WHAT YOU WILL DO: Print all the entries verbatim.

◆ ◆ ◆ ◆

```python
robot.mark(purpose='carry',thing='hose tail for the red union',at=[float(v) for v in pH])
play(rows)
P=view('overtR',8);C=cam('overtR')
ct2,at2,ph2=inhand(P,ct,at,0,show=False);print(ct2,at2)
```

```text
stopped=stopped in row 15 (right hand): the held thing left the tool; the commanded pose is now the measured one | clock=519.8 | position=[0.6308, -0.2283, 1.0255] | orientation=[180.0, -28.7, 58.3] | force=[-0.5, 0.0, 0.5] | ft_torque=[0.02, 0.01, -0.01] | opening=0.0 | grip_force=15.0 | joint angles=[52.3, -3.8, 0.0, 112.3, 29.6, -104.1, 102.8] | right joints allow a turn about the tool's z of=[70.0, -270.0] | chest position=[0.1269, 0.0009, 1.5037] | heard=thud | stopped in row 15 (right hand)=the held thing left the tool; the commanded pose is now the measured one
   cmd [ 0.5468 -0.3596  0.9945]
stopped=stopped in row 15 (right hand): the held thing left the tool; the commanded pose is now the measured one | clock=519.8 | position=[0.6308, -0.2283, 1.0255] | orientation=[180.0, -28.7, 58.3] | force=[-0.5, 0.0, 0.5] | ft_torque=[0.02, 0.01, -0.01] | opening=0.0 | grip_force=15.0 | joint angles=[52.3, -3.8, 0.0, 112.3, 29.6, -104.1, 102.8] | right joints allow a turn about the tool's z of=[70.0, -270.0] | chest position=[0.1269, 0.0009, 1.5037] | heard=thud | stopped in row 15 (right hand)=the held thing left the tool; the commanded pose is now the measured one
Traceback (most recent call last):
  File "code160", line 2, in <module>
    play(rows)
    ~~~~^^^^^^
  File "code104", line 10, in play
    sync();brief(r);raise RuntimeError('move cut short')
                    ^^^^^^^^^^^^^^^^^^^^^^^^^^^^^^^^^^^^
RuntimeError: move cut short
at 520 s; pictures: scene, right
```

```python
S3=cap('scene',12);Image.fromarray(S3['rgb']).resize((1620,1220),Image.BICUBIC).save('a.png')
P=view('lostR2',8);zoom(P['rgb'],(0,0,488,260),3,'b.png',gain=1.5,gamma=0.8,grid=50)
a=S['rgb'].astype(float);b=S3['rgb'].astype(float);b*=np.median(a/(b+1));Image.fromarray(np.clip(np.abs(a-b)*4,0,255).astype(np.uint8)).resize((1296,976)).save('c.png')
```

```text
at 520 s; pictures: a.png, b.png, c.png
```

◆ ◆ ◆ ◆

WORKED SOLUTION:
```python
robot.mark(purpose='carry',thing='hose tail for the red union',at=[float(v) for v in pH])
play(rows)
P=view('overtR',8);C=cam('overtR')
ct2,at2,ph2=inhand(P,ct,at,0,show=False);print(ct2,at2)
```

```text
stopped=stopped in row 15 (right hand): the held thing left the tool; the commanded pose is now the measured one | clock=519.8 | position=[0.6308, -0.2283, 1.0255] | orientation=[180.0, -28.7, 58.3] | force=[-0.5, 0.0, 0.5] | ft_torque=[0.02, 0.01, -0.01] | opening=0.0 | grip_force=15.0 | joint angles=[52.3, -3.8, 0.0, 112.3, 29.6, -104.1, 102.8] | right joints allow a turn about the tool's z of=[70.0, -270.0] | chest position=[0.1269, 0.0009, 1.5037] | heard=thud | stopped in row 15 (right hand)=the held thing left the tool; the commanded pose is now the measured one
   cmd [ 0.5468 -0.3596  0.9945]
stopped=stopped in row 15 (right hand): the held thing left the tool; the commanded pose is now the measured one | clock=519.8 | position=[0.6308, -0.2283, 1.0255] | orientation=[180.0, -28.7, 58.3] | force=[-0.5, 0.0, 0.5] | ft_torque=[0.02, 0.01, -0.01] | opening=0.0 | grip_force=15.0 | joint angles=[52.3, -3.8, 0.0, 112.3, 29.6, -104.1, 102.8] | right joints allow a turn about the tool's z of=[70.0, -270.0] | chest position=[0.1269, 0.0009, 1.5037] | heard=thud | stopped in row 15 (right hand)=the held thing left the tool; the commanded pose is now the measured one
Traceback (most recent call last):
  File "code160", line 2, in <module>
    play(rows)
    ~~~~^^^^^^
  File "code104", line 10, in play
    sync();brief(r);raise RuntimeError('move cut short')
                    ^^^^^^^^^^^^^^^^^^^^^^^^^^^^^^^^^^^^
RuntimeError: move cut short
at 520 s; pictures: scene, right
```

```python
S3=cap('scene',12);Image.fromarray(S3['rgb']).resize((1620,1220),Image.BICUBIC).save('a.png')
P=view('lostR2',8);zoom(P['rgb'],(0,0,488,260),3,'b.png',gain=1.5,gamma=0.8,grid=50)
a=S['rgb'].astype(float);b=S3['rgb'].astype(float);b*=np.median(a/(b+1));Image.fromarray(np.clip(np.abs(a-b)*4,0,255).astype(np.uint8)).resize((1296,976)).save('c.png')
```

```text
at 520 s; pictures: a.png, b.png, c.png
```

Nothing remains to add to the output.